Now, I have a few responses to this. First, Ledeen doesn’t proffer a lot of evidence for this claim, merely unnamed sources. But, frankly, I don’t doubt that they did make such threats. Perhaps they did; perhaps they didn’t. Yet, Occam’s Razor would suggest that it may not have played that decisive a role. No one in Turkey supported our war in Iraq. No one. Given that the secularists are out of government and not particularly inclined to help the Erdogan government, I don’t think they needed a lot of encouragement to vote this way. On the contrary, it makes perfect sense.

There’s a second problem with Ledeen’s argument. The Erdogan government has shown that it is also extremely eager for EU admittance.

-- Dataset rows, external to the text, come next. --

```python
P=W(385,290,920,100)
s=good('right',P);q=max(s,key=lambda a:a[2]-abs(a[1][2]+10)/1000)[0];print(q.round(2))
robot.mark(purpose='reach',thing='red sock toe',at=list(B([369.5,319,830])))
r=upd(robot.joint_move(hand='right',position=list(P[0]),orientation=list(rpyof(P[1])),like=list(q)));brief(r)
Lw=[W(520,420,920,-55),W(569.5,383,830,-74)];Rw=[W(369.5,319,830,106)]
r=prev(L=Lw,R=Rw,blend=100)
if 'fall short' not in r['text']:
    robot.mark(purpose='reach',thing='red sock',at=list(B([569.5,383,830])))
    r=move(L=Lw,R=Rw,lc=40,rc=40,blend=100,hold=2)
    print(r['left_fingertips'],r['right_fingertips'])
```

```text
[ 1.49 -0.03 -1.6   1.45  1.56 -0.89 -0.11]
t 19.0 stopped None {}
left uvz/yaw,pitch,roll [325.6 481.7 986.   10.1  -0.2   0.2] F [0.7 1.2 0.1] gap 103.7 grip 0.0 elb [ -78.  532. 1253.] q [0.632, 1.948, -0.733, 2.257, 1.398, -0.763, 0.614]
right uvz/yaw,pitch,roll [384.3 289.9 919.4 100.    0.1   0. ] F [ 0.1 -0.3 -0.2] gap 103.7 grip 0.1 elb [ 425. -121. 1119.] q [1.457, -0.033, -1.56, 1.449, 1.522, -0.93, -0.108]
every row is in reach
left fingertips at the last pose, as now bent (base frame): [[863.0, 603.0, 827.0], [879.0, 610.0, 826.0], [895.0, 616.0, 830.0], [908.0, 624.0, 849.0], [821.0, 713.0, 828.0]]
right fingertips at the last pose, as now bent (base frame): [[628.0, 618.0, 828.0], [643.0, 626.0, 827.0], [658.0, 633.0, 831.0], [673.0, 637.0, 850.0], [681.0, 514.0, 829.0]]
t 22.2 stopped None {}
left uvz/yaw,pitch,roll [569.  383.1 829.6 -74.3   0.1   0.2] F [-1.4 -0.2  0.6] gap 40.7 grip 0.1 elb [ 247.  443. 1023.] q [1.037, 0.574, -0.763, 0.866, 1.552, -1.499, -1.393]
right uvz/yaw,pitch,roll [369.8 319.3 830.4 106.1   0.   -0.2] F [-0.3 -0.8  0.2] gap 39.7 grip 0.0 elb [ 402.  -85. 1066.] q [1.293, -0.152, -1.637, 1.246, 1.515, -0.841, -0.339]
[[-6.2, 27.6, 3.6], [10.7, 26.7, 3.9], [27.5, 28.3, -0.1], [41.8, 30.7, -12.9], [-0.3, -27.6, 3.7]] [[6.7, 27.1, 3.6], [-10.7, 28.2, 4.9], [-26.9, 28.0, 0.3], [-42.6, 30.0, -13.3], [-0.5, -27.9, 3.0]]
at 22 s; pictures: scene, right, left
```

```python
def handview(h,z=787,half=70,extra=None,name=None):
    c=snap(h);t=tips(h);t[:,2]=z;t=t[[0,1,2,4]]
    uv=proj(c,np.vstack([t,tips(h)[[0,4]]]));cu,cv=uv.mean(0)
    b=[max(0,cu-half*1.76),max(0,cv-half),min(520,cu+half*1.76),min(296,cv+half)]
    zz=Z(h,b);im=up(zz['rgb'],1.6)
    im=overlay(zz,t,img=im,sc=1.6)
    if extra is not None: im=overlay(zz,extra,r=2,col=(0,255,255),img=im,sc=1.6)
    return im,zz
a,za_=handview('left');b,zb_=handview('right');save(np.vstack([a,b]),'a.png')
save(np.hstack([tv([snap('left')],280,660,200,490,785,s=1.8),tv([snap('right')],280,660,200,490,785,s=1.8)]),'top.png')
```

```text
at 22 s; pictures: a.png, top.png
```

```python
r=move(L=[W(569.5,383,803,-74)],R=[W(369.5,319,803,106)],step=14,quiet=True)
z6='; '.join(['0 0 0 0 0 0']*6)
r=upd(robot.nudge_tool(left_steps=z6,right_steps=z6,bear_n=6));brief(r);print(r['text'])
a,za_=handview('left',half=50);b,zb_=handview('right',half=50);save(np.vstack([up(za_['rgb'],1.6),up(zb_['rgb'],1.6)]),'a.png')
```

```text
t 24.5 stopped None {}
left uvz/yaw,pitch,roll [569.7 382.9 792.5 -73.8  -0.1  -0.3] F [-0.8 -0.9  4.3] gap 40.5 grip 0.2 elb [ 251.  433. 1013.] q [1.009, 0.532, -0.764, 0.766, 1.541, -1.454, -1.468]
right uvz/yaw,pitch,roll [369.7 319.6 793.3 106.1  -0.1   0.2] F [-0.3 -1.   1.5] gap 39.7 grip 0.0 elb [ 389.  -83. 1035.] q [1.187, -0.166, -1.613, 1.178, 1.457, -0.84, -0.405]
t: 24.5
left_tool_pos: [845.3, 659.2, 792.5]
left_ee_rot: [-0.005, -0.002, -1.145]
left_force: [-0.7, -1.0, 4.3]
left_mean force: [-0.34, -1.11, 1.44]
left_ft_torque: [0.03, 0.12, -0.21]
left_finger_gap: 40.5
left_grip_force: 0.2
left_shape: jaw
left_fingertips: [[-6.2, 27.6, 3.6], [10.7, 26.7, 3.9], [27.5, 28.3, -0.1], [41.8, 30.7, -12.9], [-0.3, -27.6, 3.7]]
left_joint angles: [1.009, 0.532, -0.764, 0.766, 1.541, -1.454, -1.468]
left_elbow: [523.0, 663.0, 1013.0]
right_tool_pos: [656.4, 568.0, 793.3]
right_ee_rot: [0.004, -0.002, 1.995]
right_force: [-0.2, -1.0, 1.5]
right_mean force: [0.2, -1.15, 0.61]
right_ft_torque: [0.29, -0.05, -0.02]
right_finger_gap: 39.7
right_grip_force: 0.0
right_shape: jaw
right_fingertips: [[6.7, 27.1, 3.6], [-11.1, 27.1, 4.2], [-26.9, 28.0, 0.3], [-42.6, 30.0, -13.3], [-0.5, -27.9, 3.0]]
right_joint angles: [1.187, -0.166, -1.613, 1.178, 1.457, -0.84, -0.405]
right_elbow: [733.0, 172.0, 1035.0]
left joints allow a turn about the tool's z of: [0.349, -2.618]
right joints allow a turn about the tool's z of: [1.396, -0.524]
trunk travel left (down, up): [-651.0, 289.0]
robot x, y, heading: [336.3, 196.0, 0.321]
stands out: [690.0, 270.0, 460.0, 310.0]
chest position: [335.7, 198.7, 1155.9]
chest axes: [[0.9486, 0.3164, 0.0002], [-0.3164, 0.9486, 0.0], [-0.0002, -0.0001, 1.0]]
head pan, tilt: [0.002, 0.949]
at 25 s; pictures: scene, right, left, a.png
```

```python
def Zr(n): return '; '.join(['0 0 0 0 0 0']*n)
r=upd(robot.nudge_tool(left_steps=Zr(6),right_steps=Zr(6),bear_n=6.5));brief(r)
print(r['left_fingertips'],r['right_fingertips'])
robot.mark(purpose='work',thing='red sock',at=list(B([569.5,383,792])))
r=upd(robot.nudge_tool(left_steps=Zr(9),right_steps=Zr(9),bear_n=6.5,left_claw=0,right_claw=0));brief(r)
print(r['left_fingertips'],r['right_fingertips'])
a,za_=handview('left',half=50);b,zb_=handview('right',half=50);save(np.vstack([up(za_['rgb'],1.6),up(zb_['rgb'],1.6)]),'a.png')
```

Why didn’t the threat work better with them?

The long and the short of it is that one doesn’t have to look too far past the Turkish borders to explain what happened.

But let’s assume for a moment that the French and Germans did level this threat. And that it had some effect. Far from being exculpatory of Bush administration diplomacy, it’s actually quite damning.

Here’s why.

The centerpiece of the Bush administration’s strategic doctrine has been that alliances and international institutions hinder our ability to secure our vital interests far more than they advance it. Thus, they argue, we should chart our own course and invite the ‘willing’ to follow us or get out of the way. The subtext of that strategy is that if this or that country doesn’t like it, that’s their problem, not ours.

Their opponents said, no. Our alliances help us shape international debates and catalyze our power rather than diminish it. What’s more, even with all our power, our isolation is our problem too. If true, France’s threat to the Turks is a textbook example of this fact.

France has never made peace with American dominance in Europe. What they’ve heretofore lacked was a constituency among the countries of Europe to work against that dominance. Now they have it. And France is a big player in … well, what else to call it, an alliance, the EU, which Turkey would really like to become a part of. If no more than French perfidy were involved here, France’s threat would carry little weight. France doesn’t run the EU. On the contrary, if the Turks think that the French are now speaking for most of the populations of Europe, the threat could be quite real. As we noted here, opportunists will always arise to exploit an exploitable situation. But we created a situation ripe for exploitation.

It’s sad and undignified for conservatives to trumpet the evidence of the administration’s shortsightedness and incompetence as evidence of its insight. They’re lost in a tangle of their own enthusiasm and self-deception. Unfortunately, we’re all along for the ride.